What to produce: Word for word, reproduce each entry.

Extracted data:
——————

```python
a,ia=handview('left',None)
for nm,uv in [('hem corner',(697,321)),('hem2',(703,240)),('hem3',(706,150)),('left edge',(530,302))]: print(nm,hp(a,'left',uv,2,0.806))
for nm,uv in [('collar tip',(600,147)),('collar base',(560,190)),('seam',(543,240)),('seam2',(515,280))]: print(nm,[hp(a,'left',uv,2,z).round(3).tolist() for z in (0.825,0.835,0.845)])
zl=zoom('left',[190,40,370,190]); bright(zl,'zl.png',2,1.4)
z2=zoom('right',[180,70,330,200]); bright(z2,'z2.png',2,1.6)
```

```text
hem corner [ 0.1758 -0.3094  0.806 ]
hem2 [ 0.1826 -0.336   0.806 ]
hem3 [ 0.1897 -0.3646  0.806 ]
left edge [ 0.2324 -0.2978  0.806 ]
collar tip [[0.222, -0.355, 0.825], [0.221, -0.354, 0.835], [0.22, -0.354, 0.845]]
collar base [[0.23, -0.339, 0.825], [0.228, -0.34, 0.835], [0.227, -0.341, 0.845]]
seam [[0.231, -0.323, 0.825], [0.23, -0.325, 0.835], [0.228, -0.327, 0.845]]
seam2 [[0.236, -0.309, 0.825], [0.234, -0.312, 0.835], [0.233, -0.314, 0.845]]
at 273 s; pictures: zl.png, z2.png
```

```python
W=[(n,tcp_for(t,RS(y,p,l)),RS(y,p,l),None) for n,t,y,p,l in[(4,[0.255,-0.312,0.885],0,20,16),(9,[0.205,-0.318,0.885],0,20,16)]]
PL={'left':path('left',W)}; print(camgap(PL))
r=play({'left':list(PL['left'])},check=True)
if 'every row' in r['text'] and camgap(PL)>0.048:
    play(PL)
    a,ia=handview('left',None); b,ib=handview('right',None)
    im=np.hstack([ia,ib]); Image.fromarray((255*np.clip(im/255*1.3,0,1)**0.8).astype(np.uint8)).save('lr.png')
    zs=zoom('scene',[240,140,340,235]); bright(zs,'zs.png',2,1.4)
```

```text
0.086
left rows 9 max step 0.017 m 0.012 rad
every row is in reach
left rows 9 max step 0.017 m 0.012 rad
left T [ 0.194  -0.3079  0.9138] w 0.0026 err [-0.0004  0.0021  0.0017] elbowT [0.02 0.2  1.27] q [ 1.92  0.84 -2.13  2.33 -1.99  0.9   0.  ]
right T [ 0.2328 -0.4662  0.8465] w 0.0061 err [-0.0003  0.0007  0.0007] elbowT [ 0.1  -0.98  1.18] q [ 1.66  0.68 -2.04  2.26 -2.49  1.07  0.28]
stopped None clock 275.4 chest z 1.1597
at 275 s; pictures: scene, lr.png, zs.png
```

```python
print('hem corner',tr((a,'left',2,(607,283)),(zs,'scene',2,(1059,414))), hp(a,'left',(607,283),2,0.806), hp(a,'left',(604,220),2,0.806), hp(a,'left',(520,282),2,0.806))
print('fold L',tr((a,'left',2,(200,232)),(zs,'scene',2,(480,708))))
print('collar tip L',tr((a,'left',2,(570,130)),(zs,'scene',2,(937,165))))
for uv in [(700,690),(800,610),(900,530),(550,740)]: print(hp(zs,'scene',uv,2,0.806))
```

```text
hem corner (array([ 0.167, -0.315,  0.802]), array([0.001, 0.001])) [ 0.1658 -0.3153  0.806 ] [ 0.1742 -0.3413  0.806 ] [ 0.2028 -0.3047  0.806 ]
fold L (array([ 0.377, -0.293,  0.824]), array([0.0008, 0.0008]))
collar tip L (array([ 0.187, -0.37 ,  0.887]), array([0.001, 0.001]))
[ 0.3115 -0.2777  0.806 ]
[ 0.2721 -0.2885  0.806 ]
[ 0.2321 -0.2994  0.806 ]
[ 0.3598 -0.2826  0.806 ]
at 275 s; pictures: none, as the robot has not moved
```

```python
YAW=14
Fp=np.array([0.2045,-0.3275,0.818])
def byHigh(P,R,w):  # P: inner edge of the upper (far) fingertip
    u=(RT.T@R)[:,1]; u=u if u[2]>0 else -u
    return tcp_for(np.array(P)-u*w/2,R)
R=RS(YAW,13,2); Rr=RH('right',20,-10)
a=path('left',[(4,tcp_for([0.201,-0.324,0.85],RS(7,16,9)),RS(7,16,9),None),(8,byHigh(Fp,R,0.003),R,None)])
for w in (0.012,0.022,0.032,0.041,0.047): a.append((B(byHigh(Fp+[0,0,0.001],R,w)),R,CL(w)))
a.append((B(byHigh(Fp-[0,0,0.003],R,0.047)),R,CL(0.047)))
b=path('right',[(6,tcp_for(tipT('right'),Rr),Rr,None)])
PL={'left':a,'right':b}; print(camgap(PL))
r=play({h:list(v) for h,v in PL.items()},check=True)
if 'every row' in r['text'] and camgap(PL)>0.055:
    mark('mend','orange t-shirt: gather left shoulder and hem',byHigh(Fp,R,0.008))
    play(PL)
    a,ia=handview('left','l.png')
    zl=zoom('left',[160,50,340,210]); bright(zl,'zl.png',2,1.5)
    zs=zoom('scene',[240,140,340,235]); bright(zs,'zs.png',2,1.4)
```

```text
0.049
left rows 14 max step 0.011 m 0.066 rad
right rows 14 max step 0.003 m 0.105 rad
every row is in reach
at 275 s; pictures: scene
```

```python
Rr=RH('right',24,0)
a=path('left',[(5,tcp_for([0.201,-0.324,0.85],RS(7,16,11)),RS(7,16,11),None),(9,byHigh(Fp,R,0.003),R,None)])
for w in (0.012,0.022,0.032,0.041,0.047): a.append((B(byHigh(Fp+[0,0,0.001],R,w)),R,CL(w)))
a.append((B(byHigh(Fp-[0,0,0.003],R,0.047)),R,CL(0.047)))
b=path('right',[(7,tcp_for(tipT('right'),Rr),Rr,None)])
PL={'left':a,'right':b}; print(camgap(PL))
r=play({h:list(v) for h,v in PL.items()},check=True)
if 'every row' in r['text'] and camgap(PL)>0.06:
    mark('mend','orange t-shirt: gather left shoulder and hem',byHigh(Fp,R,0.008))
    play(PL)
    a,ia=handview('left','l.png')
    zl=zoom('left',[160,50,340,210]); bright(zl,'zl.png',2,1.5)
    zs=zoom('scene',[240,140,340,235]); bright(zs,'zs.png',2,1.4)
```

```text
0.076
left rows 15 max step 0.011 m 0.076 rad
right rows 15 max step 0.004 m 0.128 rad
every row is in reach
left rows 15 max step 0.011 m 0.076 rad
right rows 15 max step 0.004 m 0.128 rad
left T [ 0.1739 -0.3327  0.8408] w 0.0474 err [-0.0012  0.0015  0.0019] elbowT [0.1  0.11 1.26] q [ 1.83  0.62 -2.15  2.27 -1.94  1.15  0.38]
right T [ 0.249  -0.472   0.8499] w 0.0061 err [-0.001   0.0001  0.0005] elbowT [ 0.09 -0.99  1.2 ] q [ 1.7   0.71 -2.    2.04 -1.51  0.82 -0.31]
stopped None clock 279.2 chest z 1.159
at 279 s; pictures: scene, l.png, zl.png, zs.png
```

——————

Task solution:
```python
a,ia=handview('left',None)
for nm,uv in [('hem corner',(697,321)),('hem2',(703,240)),('hem3',(706,150)),('left edge',(530,302))]: print(nm,hp(a,'left',uv,2,0.806))
for nm,uv in [('collar tip',(600,147)),('collar base',(560,190)),('seam',(543,240)),('seam2',(515,280))]: print(nm,[hp(a,'left',uv,2,z).round(3).tolist() for z in (0.825,0.835,0.845)])
zl=zoom('left',[190,40,370,190]); bright(zl,'zl.png',2,1.4)
z2=zoom('right',[180,70,330,200]); bright(z2,'z2.png',2,1.6)
```

```text
hem corner [ 0.1758 -0.3094  0.806 ]
hem2 [ 0.1826 -0.336   0.806 ]
hem3 [ 0.1897 -0.3646  0.806 ]
left edge [ 0.2324 -0.2978  0.806 ]
collar tip [[0.222, -0.355, 0.825], [0.221, -0.354, 0.835], [0.22, -0.354, 0.845]]
collar base [[0.23, -0.339, 0.825], [0.228, -0.34, 0.835], [0.227, -0.341, 0.845]]
seam [[0.231, -0.323, 0.825], [0.23, -0.325, 0.835], [0.228, -0.327, 0.845]]
seam2 [[0.236, -0.309, 0.825], [0.234, -0.312, 0.835], [0.233, -0.314, 0.845]]
at 273 s; pictures: zl.png, z2.png
```

```python
W=[(n,tcp_for(t,RS(y,p,l)),RS(y,p,l),None) for n,t,y,p,l in[(4,[0.255,-0.312,0.885],0,20,16),(9,[0.205,-0.318,0.885],0,20,16)]]
PL={'left':path('left',W)}; print(camgap(PL))
r=play({'left':list(PL['left'])},check=True)
if 'every row' in r['text'] and camgap(PL)>0.048:
    play(PL)
    a,ia=handview('left',None); b,ib=handview('right',None)
    im=np.hstack([ia,ib]); Image.fromarray((255*np.clip(im/255*1.3,0,1)**0.8).astype(np.uint8)).save('lr.png')
    zs=zoom('scene',[240,140,340,235]); bright(zs,'zs.png',2,1.4)
```

```text
0.086
left rows 9 max step 0.017 m 0.012 rad
every row is in reach
left rows 9 max step 0.017 m 0.012 rad
left T [ 0.194  -0.3079  0.9138] w 0.0026 err [-0.0004  0.0021  0.0017] elbowT [0.02 0.2  1.27] q [ 1.92  0.84 -2.13  2.33 -1.99  0.9   0.  ]
right T [ 0.2328 -0.4662  0.8465] w 0.0061 err [-0.0003  0.0007  0.0007] elbowT [ 0.1  -0.98  1.18] q [ 1.66  0.68 -2.04  2.26 -2.49  1.07  0.28]
stopped None clock 275.4 chest z 1.1597
at 275 s; pictures: scene, lr.png, zs.png
```

```python
print('hem corner',tr((a,'left',2,(607,283)),(zs,'scene',2,(1059,414))), hp(a,'left',(607,283),2,0.806), hp(a,'left',(604,220),2,0.806), hp(a,'left',(520,282),2,0.806))
print('fold L',tr((a,'left',2,(200,232)),(zs,'scene',2,(480,708))))
print('collar tip L',tr((a,'left',2,(570,130)),(zs,'scene',2,(937,165))))
for uv in [(700,690),(800,610),(900,530),(550,740)]: print(hp(zs,'scene',uv,2,0.806))
```

```text
hem corner (array([ 0.167, -0.315,  0.802]), array([0.001, 0.001])) [ 0.1658 -0.3153  0.806 ] [ 0.1742 -0.3413  0.806 ] [ 0.2028 -0.3047  0.806 ]
fold L (array([ 0.377, -0.293,  0.824]), array([0.0008, 0.0008]))
collar tip L (array([ 0.187, -0.37 ,  0.887]), array([0.001, 0.001]))
[ 0.3115 -0.2777  0.806 ]
[ 0.2721 -0.2885  0.806 ]
[ 0.2321 -0.2994  0.806 ]
[ 0.3598 -0.2826  0.806 ]
at 275 s; pictures: none, as the robot has not moved
```

```python
YAW=14
Fp=np.array([0.2045,-0.3275,0.818])
def byHigh(P,R,w):  # P: inner edge of the upper (far) fingertip
    u=(RT.T@R)[:,1]; u=u if u[2]>0 else -u
    return tcp_for(np.array(P)-u*w/2,R)
R=RS(YAW,13,2); Rr=RH('right',20,-10)
a=path('left',[(4,tcp_for([0.201,-0.324,0.85],RS(7,16,9)),RS(7,16,9),None),(8,byHigh(Fp,R,0.003),R,None)])
for w in (0.012,0.022,0.032,0.041,0.047): a.append((B(byHigh(Fp+[0,0,0.001],R,w)),R,CL(w)))
a.append((B(byHigh(Fp-[0,0,0.003],R,0.047)),R,CL(0.047)))
b=path('right',[(6,tcp_for(tipT('right'),Rr),Rr,None)])
PL={'left':a,'right':b}; print(camgap(PL))
r=play({h:list(v) for h,v in PL.items()},check=True)
if 'every row' in r['text'] and camgap(PL)>0.055:
    mark('mend','orange t-shirt: gather left shoulder and hem',byHigh(Fp,R,0.008))
    play(PL)
    a,ia=handview('left','l.png')
    zl=zoom('left',[160,50,340,210]); bright(zl,'zl.png',2,1.5)
    zs=zoom('scene',[240,140,340,235]); bright(zs,'zs.png',2,1.4)
```

```text
0.049
left rows 14 max step 0.011 m 0.066 rad
right rows 14 max step 0.003 m 0.105 rad
every row is in reach
at 275 s; pictures: scene
```

```python
Rr=RH('right',24,0)
a=path('left',[(5,tcp_for([0.201,-0.324,0.85],RS(7,16,11)),RS(7,16,11),None),(9,byHigh(Fp,R,0.003),R,None)])
for w in (0.012,0.022,0.032,0.041,0.047): a.append((B(byHigh(Fp+[0,0,0.001],R,w)),R,CL(w)))
a.append((B(byHigh(Fp-[0,0,0.003],R,0.047)),R,CL(0.047)))
b=path('right',[(7,tcp_for(tipT('right'),Rr),Rr,None)])
PL={'left':a,'right':b}; print(camgap(PL))
r=play({h:list(v) for h,v in PL.items()},check=True)
if 'every row' in r['text'] and camgap(PL)>0.06:
    mark('mend','orange t-shirt: gather left shoulder and hem',byHigh(Fp,R,0.008))
    play(PL)
    a,ia=handview('left','l.png')
    zl=zoom('left',[160,50,340,210]); bright(zl,'zl.png',2,1.5)
    zs=zoom('scene',[240,140,340,235]); bright(zs,'zs.png',2,1.4)
```

```text
0.076
left rows 15 max step 0.011 m 0.076 rad
right rows 15 max step 0.004 m 0.128 rad
every row is in reach
left rows 15 max step 0.011 m 0.076 rad
right rows 15 max step 0.004 m 0.128 rad
left T [ 0.1739 -0.3327  0.8408] w 0.0474 err [-0.0012  0.0015  0.0019] elbowT [0.1  0.11 1.26] q [ 1.83  0.62 -2.15  2.27 -1.94  1.15  0.38]
right T [ 0.249  -0.472   0.8499] w 0.0061 err [-0.001   0.0001  0.0005] elbowT [ 0.09 -0.99  1.2 ] q [ 1.7   0.71 -2.    2.04 -1.51  0.82 -0.31]
stopped None clock 279.2 chest z 1.159
at 279 s; pictures: scene, l.png, zl.png, zs.png
```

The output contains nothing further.